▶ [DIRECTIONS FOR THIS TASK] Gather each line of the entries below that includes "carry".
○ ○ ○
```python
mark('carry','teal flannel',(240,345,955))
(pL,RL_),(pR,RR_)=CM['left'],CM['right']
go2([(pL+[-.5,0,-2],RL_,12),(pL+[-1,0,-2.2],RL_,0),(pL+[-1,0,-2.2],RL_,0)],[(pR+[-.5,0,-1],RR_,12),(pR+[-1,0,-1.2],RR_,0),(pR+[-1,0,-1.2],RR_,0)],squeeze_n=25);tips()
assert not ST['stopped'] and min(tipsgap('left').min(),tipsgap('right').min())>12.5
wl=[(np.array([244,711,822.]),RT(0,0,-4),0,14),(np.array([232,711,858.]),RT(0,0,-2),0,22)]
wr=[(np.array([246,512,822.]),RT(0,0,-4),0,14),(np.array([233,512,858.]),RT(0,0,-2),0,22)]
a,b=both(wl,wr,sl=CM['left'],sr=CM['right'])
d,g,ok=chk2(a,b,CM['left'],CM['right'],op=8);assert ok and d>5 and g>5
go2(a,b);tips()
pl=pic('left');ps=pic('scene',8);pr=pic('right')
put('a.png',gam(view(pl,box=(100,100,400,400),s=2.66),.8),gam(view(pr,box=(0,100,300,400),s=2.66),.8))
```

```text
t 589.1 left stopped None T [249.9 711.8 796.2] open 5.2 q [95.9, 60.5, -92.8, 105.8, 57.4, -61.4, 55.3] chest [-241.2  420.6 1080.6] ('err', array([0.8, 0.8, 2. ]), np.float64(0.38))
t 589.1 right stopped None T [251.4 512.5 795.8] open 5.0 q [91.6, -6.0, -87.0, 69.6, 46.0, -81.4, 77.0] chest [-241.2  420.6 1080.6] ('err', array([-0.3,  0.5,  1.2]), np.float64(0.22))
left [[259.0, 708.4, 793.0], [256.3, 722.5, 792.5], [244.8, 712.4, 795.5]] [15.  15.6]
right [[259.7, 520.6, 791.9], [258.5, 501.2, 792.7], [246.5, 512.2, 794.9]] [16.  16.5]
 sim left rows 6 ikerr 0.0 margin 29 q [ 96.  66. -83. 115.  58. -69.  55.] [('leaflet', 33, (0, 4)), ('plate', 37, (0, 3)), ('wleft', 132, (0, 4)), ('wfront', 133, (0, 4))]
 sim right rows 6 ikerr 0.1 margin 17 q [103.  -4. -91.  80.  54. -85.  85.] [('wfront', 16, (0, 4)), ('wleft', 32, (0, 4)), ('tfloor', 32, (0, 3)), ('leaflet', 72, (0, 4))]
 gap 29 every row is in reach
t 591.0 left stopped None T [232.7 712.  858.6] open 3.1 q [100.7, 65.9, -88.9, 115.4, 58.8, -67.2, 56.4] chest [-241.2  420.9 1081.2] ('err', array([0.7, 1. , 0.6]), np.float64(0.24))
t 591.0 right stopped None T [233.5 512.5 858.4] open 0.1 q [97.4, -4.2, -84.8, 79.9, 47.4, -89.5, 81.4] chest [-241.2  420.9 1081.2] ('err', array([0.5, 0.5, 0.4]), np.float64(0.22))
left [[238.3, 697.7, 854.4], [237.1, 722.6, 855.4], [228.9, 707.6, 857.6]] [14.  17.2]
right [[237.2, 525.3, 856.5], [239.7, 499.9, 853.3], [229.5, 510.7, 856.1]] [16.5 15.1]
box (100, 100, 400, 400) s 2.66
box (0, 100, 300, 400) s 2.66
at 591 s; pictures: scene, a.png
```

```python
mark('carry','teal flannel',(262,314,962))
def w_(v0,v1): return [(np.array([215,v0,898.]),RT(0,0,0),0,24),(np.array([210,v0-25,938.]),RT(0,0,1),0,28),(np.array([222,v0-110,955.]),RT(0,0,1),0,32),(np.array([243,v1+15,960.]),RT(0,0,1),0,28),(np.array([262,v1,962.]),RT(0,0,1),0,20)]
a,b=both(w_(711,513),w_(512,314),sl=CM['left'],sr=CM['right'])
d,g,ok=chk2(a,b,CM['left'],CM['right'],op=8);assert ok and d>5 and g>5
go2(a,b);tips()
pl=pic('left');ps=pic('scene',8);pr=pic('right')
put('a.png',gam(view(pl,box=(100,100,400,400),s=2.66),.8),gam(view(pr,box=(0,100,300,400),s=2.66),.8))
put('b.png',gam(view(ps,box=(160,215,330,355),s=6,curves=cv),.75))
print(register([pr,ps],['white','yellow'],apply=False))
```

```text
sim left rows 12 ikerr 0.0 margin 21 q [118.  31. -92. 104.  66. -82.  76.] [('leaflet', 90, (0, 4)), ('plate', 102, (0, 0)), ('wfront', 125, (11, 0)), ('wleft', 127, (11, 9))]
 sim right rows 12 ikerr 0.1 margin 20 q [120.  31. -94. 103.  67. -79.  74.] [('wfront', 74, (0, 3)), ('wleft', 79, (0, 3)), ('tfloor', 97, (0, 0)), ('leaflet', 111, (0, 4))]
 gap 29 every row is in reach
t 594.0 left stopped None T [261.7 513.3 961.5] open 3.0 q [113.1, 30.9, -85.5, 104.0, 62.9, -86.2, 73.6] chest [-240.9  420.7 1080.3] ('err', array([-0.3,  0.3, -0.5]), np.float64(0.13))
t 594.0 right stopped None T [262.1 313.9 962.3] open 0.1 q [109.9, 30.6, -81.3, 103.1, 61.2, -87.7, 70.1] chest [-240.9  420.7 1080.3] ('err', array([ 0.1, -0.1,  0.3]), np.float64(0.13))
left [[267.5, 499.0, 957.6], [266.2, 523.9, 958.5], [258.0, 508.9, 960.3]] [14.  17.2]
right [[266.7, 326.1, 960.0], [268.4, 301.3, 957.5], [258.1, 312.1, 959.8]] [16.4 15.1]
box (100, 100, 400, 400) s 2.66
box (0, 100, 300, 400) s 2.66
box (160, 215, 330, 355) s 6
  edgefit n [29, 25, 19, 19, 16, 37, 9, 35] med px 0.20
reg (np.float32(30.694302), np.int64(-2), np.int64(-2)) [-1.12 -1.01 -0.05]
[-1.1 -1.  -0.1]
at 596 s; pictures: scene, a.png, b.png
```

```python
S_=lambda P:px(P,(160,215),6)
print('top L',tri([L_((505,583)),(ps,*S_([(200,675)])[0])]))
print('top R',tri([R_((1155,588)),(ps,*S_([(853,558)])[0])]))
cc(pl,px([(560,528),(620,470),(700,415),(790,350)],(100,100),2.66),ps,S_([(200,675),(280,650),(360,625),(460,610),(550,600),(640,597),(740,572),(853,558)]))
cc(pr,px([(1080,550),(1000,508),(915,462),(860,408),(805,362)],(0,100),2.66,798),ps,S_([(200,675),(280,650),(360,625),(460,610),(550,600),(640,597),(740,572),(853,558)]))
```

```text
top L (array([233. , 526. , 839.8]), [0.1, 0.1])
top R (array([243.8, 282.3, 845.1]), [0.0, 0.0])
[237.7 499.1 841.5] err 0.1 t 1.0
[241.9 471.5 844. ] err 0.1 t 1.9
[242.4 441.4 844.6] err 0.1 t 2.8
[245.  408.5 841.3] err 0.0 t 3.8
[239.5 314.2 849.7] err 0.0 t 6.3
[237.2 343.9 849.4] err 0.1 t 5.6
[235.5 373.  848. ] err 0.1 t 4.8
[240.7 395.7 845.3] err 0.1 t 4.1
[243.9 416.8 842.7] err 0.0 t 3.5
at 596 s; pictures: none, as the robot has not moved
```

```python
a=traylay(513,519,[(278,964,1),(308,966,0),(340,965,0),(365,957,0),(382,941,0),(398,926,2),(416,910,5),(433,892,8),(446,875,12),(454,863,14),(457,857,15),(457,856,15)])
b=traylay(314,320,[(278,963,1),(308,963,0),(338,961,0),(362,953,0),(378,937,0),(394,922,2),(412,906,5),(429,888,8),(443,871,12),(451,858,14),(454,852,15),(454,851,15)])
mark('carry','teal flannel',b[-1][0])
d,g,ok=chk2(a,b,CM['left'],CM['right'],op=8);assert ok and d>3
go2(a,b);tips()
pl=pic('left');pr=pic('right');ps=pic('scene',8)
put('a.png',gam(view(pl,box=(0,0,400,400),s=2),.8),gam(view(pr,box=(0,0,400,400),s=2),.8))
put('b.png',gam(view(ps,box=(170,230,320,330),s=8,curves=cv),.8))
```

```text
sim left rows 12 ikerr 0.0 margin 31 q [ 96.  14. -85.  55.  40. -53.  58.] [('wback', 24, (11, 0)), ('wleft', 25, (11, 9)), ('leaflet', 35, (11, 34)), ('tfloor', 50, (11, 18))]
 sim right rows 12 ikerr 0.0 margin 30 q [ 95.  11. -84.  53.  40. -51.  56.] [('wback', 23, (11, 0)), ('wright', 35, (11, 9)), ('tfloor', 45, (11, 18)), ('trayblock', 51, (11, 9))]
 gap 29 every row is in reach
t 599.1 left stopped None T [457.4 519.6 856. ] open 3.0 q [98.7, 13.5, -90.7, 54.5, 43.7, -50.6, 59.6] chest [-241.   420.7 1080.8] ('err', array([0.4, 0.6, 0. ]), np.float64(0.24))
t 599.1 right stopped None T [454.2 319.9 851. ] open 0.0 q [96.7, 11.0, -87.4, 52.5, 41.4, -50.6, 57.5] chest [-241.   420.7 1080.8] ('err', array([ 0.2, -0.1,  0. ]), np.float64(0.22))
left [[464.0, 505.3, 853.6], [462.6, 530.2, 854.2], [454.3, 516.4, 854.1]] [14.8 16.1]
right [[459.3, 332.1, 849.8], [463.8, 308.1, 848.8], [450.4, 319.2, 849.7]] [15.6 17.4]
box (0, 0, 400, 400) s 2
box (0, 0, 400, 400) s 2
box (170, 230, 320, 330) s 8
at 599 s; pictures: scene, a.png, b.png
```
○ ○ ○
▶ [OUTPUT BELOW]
mark('carry','teal flannel',(240,345,955))
mark('carry','teal flannel',(262,314,962))
mark('carry','teal flannel',b[-1][0])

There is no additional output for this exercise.